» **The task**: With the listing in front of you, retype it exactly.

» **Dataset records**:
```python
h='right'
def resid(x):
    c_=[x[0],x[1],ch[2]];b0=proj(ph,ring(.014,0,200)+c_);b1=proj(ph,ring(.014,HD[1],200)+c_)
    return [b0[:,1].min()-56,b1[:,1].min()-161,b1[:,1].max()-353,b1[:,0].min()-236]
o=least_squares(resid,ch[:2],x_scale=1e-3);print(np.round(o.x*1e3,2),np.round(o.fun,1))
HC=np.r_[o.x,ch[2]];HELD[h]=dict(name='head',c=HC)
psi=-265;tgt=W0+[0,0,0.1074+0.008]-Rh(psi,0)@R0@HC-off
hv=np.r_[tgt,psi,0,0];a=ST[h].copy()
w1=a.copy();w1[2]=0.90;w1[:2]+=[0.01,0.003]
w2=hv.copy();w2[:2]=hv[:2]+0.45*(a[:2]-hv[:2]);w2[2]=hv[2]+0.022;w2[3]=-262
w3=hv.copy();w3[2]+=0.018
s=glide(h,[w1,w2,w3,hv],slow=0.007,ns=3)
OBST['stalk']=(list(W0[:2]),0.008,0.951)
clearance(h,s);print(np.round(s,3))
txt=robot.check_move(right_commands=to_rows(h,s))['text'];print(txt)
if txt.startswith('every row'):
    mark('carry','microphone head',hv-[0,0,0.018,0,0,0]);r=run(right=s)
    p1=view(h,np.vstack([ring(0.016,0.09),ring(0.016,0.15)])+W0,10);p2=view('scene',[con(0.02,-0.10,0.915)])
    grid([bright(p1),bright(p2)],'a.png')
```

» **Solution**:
```python
h='right'
def resid(x):
    c_=[x[0],x[1],ch[2]];b0=proj(ph,ring(.014,0,200)+c_);b1=proj(ph,ring(.014,HD[1],200)+c_)
    return [b0[:,1].min()-56,b1[:,1].min()-161,b1[:,1].max()-353,b1[:,0].min()-236]
o=least_squares(resid,ch[:2],x_scale=1e-3);print(np.round(o.x*1e3,2),np.round(o.fun,1))
HC=np.r_[o.x,ch[2]];HELD[h]=dict(name='head',c=HC)
psi=-265;tgt=W0+[0,0,0.1074+0.008]-Rh(psi,0)@R0@HC-off
hv=np.r_[tgt,psi,0,0];a=ST[h].copy()
w1=a.copy();w1[2]=0.90;w1[:2]+=[0.01,0.003]
w2=hv.copy();w2[:2]=hv[:2]+0.45*(a[:2]-hv[:2]);w2[2]=hv[2]+0.022;w2[3]=-262
w3=hv.copy();w3[2]+=0.018
s=glide(h,[w1,w2,w3,hv],slow=0.007,ns=3)
OBST['stalk']=(list(W0[:2]),0.008,0.951)
clearance(h,s);print(np.round(s,3))
txt=robot.check_move(right_commands=to_rows(h,s))['text'];print(txt)
if txt.startswith('every row'):
    mark('carry','microphone head',hv-[0,0,0.018,0,0,0]);r=run(right=s)
    p1=view(h,np.vstack([ring(0.016,0.09),ring(0.016,0.15)])+W0,10);p2=view('scene',[con(0.02,-0.10,0.915)])
    grid([bright(p1),bright(p2)],'a.png')
```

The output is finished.